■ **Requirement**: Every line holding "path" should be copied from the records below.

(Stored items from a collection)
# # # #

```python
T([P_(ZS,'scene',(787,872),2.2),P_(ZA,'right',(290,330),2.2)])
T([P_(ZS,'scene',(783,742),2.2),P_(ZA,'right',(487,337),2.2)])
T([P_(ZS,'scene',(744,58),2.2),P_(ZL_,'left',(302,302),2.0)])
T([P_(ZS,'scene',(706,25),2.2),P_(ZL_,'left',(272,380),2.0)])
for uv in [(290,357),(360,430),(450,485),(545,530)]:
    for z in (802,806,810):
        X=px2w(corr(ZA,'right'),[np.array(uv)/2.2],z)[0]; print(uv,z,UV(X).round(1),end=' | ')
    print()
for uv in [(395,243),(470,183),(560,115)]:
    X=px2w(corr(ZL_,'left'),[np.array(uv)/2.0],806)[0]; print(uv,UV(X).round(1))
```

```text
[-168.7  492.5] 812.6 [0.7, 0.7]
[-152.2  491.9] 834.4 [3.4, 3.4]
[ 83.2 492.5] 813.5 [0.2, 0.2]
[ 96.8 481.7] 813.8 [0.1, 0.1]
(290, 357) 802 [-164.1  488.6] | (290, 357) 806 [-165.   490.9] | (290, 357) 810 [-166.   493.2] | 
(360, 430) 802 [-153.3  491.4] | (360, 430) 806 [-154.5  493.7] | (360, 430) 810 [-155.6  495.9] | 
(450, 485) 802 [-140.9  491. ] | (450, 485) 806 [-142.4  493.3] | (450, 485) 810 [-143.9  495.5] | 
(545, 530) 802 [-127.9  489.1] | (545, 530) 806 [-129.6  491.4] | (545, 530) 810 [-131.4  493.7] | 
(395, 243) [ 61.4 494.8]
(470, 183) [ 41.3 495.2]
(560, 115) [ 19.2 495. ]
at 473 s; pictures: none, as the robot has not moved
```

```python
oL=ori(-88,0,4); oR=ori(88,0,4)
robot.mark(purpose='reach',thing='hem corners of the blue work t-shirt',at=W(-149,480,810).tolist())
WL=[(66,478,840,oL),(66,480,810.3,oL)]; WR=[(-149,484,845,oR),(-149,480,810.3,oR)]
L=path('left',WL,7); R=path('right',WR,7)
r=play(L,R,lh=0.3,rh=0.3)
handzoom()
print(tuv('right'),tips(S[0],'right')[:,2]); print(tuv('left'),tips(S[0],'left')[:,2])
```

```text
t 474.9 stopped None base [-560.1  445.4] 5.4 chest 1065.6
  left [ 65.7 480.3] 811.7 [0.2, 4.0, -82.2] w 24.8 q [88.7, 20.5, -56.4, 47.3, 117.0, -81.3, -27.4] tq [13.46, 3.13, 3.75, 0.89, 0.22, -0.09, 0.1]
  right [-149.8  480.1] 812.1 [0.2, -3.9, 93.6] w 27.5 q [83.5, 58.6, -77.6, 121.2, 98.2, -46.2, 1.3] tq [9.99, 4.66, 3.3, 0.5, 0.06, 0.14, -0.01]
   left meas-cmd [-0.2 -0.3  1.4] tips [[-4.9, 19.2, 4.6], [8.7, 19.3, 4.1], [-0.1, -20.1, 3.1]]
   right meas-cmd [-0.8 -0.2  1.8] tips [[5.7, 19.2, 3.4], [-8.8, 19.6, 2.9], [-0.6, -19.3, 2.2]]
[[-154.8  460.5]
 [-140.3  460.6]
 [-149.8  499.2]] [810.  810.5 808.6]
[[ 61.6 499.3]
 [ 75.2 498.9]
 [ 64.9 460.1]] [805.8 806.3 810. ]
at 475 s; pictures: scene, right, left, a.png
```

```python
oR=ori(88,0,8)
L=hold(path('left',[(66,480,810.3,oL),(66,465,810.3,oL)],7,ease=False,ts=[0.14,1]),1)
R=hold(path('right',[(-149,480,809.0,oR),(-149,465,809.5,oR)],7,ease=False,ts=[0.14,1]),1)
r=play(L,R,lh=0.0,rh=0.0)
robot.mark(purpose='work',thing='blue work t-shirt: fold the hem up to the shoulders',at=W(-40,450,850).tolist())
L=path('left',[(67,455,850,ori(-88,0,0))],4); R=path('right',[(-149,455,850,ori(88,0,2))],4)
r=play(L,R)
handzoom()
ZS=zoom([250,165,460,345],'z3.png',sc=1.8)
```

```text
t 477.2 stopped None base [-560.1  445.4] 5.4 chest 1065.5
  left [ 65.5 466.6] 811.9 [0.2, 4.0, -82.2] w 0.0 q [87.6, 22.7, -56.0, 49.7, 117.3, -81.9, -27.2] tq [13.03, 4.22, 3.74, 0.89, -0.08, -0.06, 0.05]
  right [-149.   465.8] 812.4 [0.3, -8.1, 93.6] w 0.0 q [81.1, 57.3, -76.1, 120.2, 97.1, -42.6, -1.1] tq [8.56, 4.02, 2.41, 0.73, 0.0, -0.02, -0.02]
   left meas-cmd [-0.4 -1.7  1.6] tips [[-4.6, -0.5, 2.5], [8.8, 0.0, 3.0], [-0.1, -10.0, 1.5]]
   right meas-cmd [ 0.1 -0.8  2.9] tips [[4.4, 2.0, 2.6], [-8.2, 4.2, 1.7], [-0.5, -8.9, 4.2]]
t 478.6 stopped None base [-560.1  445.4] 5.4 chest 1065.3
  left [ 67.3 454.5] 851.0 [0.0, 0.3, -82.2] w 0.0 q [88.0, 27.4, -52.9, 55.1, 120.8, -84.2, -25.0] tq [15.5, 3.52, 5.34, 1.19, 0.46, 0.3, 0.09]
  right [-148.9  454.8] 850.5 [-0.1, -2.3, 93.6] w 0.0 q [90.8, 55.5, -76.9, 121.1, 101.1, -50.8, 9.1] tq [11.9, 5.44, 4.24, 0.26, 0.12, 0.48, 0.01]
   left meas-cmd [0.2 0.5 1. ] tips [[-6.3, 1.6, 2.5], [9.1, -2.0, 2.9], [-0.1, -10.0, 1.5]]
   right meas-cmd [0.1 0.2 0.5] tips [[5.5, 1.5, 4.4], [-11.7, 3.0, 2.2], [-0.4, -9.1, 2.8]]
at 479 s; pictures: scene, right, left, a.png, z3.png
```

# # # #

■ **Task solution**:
L=path('left',WL,7); R=path('right',WR,7)
L=hold(path('left',[(66,480,810.3,oL),(66,465,810.3,oL)],7,ease=False,ts=[0.14,1]),1)
R=hold(path('right',[(-149,480,809.0,oR),(-149,465,809.5,oR)],7,ease=False,ts=[0.14,1]),1)
L=path('left',[(67,455,850,ori(-88,0,0))],4); R=path('right',[(-149,455,850,ori(88,0,2))],4)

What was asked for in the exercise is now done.